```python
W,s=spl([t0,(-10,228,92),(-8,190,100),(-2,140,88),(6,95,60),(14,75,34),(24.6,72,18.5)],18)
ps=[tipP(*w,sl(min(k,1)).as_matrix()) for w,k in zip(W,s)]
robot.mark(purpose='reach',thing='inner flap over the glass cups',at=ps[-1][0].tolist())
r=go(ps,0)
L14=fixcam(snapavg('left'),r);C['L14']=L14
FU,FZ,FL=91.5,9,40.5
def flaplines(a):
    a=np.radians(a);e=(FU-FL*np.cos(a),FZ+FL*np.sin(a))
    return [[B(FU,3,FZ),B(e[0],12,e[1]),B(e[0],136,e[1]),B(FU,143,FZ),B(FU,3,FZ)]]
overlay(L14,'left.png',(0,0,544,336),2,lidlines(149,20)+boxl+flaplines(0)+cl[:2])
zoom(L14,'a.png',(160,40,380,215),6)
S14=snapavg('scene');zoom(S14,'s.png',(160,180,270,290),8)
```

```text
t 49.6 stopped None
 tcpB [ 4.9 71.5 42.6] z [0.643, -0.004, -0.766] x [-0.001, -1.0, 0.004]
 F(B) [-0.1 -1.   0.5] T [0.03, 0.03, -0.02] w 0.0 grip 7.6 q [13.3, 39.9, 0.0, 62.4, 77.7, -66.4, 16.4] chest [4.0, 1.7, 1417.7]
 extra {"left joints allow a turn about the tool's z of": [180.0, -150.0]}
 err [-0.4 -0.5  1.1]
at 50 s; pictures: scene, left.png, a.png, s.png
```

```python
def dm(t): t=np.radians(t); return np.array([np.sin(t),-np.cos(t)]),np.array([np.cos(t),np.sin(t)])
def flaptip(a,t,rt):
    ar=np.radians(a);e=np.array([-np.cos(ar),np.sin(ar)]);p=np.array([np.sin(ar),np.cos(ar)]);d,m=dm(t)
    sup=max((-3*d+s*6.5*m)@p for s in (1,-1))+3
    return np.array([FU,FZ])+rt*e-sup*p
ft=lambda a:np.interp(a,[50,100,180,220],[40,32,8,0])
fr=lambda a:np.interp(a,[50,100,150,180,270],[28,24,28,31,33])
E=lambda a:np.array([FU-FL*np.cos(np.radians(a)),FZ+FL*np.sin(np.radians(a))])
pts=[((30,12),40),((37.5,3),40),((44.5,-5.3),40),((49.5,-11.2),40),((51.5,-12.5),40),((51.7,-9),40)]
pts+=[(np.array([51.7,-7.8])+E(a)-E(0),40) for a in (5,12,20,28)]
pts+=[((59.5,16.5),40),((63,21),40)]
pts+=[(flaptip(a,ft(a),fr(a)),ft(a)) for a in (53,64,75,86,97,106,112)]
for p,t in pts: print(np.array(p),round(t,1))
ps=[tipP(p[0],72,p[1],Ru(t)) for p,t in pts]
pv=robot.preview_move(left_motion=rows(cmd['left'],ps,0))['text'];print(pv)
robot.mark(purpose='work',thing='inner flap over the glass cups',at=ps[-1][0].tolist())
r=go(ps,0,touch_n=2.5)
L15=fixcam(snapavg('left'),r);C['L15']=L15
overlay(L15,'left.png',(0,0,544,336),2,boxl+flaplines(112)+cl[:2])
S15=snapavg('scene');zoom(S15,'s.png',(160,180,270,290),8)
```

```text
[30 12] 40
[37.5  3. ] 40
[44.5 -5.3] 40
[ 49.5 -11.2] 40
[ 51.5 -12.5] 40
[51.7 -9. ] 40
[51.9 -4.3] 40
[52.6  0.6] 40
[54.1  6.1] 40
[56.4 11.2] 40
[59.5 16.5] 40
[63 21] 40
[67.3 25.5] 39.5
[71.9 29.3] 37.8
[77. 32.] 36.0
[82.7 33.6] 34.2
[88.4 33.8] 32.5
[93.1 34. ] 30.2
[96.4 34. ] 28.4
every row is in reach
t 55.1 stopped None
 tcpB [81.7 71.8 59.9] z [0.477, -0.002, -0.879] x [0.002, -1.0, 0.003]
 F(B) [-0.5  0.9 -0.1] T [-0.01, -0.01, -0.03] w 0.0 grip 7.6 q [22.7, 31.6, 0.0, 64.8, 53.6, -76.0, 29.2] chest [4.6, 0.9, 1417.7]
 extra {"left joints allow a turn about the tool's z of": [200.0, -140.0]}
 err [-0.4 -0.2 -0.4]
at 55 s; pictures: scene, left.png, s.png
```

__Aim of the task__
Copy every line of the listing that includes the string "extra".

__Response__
 extra {"left joints allow a turn about the tool's z of": [180.0, -150.0]}
 extra {"left joints allow a turn about the tool's z of": [200.0, -140.0]}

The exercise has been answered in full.